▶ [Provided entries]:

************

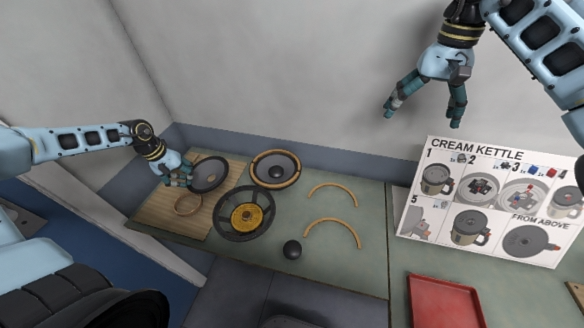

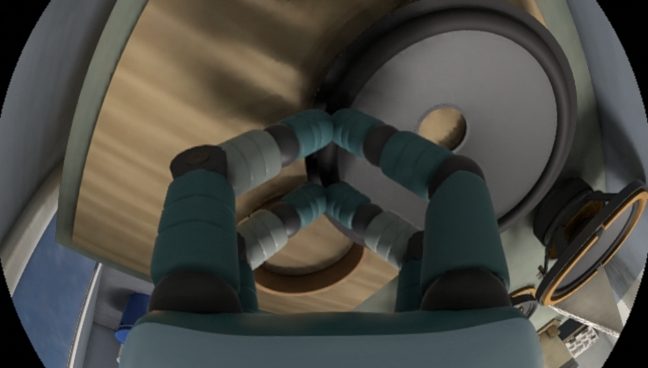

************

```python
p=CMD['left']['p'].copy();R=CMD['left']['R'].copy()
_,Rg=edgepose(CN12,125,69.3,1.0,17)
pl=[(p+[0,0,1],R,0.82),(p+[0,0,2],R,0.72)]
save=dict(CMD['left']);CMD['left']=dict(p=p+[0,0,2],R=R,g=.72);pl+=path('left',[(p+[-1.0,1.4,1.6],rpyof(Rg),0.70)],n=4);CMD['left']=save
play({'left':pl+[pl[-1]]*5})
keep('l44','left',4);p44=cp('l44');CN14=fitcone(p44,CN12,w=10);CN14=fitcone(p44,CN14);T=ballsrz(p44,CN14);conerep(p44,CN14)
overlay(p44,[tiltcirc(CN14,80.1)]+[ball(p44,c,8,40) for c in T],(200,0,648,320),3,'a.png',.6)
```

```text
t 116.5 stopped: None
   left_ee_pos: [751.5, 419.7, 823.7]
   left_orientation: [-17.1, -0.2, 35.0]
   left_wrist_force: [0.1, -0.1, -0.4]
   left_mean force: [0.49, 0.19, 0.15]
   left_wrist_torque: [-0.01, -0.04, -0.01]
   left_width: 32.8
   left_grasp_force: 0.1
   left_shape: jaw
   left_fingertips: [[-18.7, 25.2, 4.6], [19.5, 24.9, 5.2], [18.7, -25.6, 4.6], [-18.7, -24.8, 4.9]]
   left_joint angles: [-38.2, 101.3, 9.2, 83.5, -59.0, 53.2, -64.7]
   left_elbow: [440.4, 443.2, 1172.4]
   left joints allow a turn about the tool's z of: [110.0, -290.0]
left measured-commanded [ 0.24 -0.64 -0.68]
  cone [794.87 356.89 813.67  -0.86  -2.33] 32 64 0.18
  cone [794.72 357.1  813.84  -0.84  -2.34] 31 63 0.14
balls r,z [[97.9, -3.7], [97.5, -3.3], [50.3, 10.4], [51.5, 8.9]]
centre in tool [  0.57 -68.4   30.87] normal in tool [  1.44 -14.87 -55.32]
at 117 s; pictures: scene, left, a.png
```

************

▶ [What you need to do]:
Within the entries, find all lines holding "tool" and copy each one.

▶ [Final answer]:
   left joints allow a turn about the tool's z of: [110.0, -290.0]
centre in tool [  0.57 -68.4   30.87] normal in tool [  1.44 -14.87 -55.32]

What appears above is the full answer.